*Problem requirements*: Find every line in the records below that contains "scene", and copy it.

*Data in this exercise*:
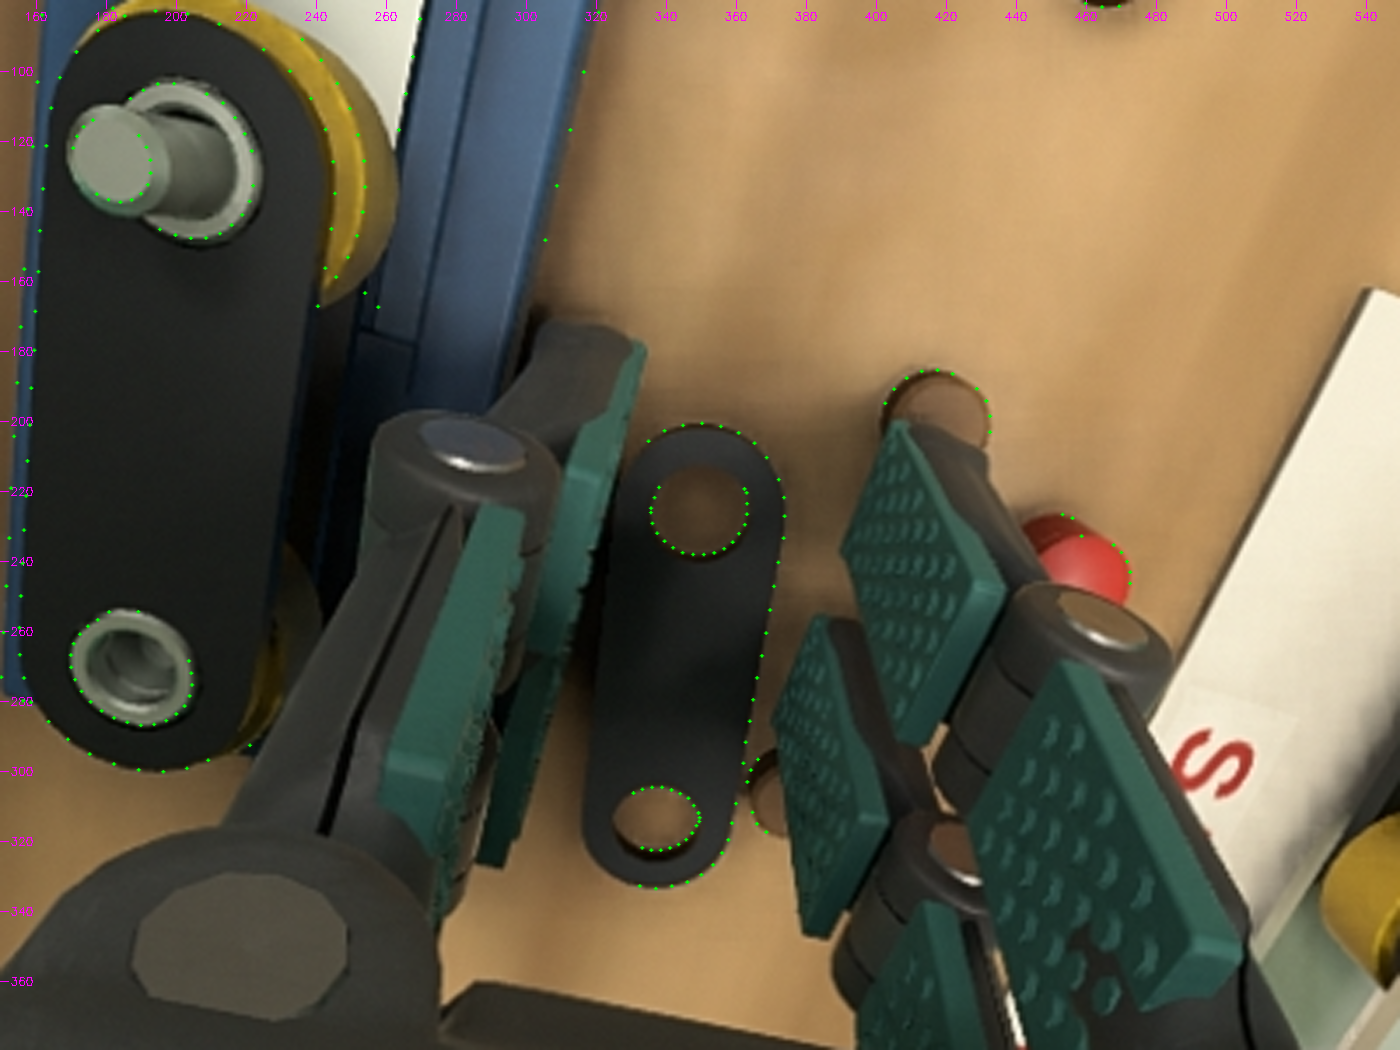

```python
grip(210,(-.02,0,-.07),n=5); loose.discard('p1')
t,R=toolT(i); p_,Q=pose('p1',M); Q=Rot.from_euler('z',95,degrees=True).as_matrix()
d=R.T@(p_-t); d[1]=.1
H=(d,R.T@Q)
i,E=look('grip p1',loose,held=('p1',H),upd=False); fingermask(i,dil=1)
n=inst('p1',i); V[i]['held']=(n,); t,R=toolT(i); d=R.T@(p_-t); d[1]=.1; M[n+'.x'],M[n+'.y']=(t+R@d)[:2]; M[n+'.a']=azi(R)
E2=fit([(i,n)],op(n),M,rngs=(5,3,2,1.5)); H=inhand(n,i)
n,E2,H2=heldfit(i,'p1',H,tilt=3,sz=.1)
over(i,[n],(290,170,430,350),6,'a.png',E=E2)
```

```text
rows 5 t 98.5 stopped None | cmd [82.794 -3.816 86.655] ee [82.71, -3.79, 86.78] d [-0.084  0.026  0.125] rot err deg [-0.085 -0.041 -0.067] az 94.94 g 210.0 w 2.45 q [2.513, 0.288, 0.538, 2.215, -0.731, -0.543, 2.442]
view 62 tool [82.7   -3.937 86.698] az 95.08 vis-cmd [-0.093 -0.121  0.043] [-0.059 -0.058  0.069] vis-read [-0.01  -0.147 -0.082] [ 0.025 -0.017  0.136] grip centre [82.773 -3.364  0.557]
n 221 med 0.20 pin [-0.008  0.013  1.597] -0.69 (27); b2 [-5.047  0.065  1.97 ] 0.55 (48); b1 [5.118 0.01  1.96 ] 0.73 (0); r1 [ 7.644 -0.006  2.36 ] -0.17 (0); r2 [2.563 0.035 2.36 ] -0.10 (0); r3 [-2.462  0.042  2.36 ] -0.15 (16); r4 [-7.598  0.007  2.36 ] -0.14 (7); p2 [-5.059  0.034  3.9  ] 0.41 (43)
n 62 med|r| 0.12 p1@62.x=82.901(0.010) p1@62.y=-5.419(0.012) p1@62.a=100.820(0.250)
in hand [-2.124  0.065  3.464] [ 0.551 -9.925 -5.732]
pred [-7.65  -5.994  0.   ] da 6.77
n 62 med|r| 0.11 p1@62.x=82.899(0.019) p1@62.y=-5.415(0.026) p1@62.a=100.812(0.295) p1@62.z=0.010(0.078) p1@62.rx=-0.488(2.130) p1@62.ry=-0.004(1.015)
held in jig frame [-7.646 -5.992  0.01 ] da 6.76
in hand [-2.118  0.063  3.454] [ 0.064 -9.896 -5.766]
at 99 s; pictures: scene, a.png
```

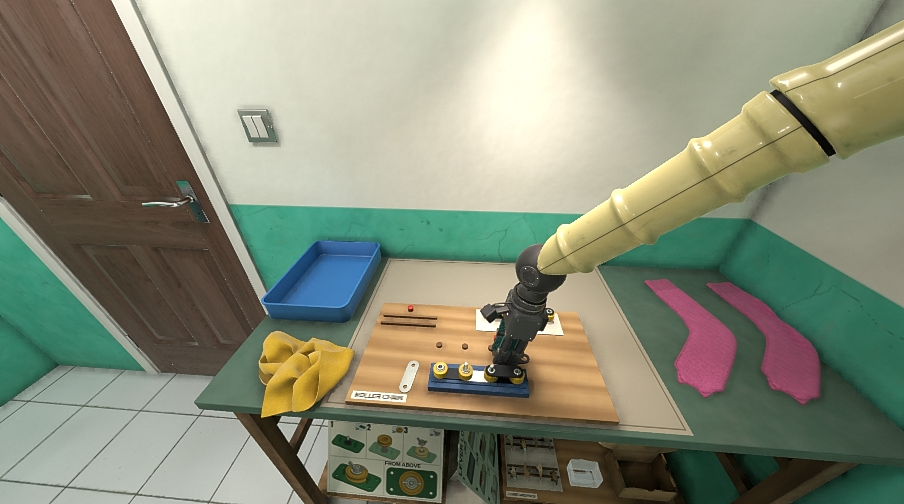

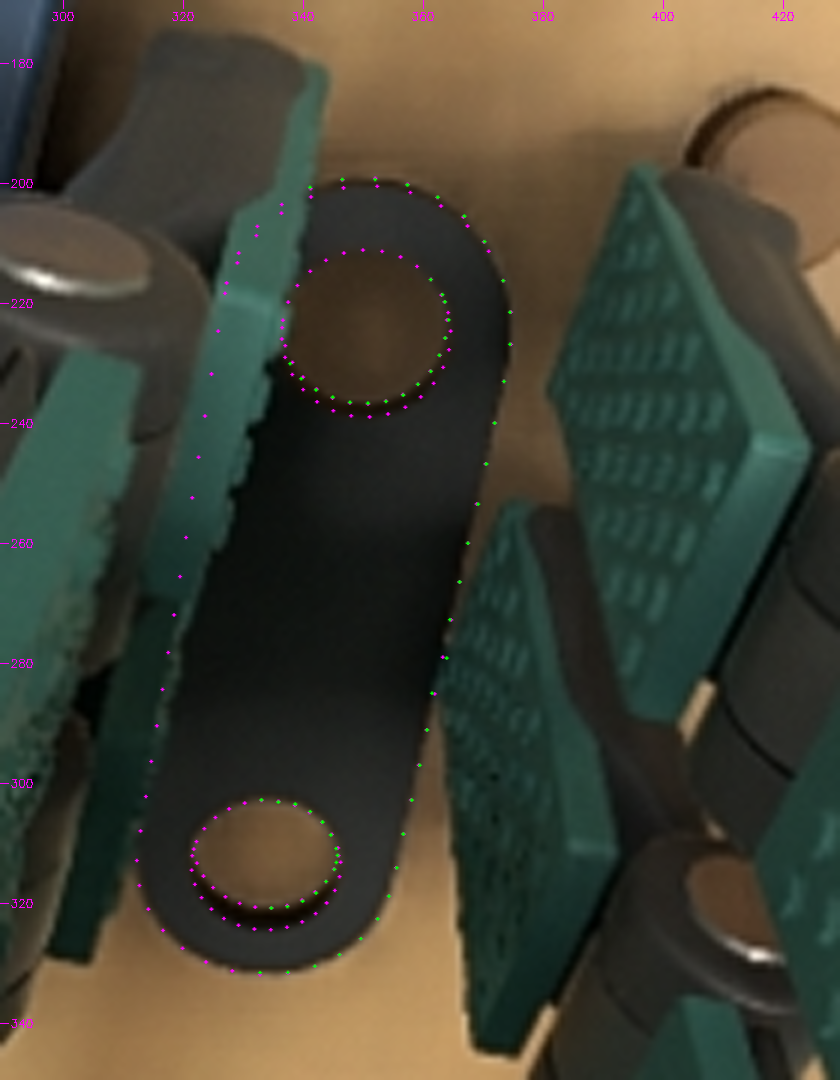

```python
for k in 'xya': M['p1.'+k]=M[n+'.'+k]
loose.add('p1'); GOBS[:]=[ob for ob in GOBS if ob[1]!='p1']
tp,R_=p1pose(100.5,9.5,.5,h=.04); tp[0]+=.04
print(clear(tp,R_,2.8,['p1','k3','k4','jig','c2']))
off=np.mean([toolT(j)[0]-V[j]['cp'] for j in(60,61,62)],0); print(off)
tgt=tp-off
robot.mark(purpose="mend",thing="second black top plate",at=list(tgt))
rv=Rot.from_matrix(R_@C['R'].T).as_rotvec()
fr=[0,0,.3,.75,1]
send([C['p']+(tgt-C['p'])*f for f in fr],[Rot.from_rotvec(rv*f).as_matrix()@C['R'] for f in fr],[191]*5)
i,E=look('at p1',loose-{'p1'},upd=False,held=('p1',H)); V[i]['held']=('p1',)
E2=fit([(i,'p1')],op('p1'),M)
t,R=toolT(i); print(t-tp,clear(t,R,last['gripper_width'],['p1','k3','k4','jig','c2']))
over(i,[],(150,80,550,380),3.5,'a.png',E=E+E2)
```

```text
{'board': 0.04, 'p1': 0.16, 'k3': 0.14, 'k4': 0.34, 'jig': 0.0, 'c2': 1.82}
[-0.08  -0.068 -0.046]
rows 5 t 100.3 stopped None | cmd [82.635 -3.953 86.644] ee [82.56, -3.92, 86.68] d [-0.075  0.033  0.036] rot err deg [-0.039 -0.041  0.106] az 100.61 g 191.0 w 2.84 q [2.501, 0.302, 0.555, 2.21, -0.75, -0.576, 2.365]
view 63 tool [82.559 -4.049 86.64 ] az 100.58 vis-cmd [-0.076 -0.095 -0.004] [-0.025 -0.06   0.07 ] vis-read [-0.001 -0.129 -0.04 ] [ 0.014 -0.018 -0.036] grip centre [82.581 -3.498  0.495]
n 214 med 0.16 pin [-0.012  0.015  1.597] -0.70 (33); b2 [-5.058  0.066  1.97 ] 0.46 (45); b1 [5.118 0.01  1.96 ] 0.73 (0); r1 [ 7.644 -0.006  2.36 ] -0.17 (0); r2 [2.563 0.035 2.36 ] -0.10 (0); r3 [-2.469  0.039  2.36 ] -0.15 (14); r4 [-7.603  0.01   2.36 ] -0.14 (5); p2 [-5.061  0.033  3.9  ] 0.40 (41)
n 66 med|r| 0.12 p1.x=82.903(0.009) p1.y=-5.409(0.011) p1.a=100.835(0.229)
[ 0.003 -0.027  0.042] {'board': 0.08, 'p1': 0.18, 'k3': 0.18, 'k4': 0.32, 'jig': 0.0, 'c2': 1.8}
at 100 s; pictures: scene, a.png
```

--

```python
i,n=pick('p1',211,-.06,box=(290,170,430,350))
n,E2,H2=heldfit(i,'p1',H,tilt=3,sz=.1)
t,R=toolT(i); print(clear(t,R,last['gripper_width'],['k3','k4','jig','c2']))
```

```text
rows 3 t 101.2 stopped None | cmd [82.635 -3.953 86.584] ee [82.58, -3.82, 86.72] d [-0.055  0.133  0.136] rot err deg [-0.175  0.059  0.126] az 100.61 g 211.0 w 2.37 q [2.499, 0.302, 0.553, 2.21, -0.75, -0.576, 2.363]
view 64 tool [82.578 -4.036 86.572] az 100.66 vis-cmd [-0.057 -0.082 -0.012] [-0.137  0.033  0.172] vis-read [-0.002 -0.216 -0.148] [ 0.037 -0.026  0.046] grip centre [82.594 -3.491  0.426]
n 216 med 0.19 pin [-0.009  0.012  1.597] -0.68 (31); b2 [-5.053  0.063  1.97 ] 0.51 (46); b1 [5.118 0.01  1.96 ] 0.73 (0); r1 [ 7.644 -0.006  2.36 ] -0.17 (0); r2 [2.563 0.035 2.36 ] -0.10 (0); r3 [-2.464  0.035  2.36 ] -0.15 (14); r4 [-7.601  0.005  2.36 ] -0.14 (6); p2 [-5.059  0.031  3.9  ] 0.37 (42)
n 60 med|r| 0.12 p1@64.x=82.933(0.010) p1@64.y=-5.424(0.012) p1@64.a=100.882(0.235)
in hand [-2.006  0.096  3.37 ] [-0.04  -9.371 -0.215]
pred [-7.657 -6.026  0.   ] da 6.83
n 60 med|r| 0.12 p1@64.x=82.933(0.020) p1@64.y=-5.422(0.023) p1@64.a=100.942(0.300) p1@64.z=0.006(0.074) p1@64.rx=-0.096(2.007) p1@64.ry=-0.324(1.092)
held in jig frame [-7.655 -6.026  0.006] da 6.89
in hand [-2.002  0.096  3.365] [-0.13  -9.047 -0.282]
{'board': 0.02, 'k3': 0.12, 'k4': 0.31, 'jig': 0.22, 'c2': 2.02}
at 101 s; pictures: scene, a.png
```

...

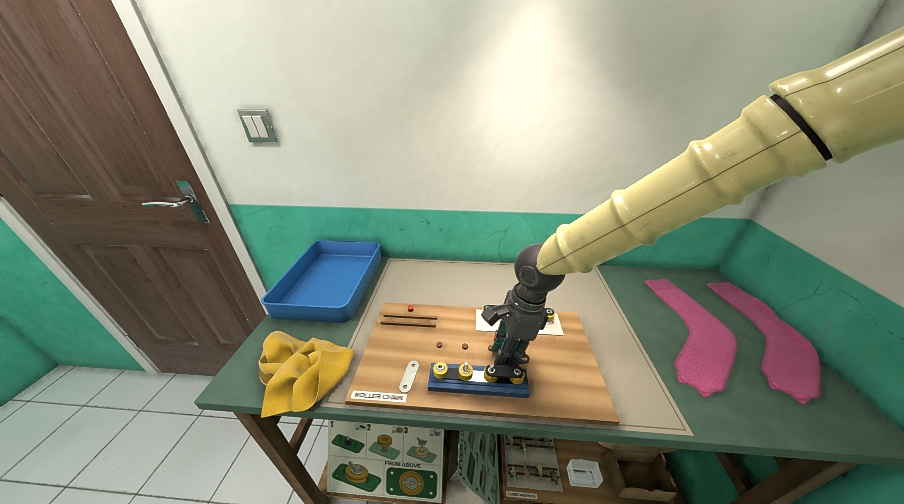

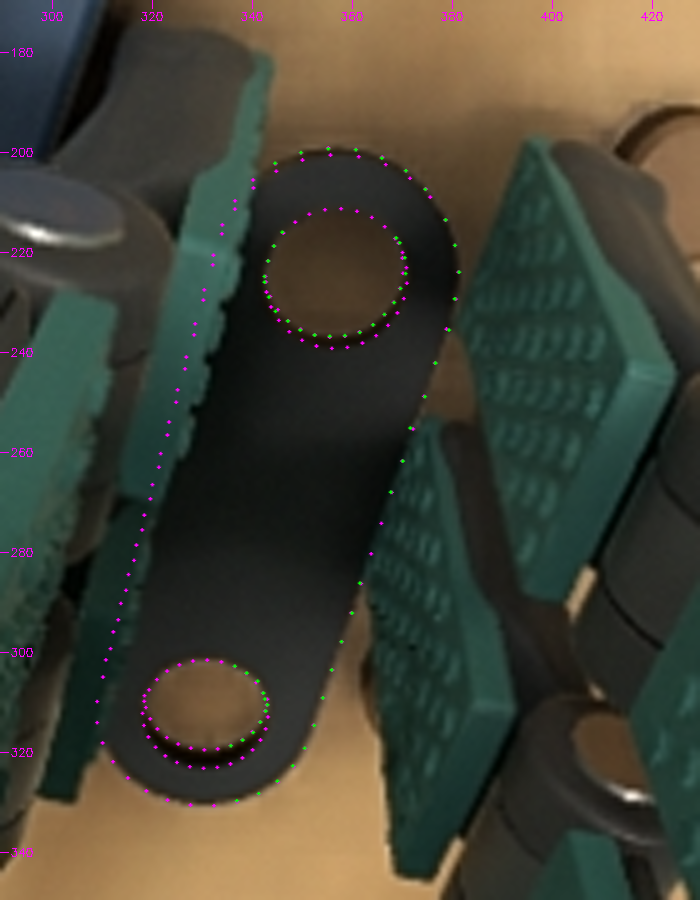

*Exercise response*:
at 99 s; pictures: scene, a.png
at 100 s; pictures: scene, a.png
at 101 s; pictures: scene, a.png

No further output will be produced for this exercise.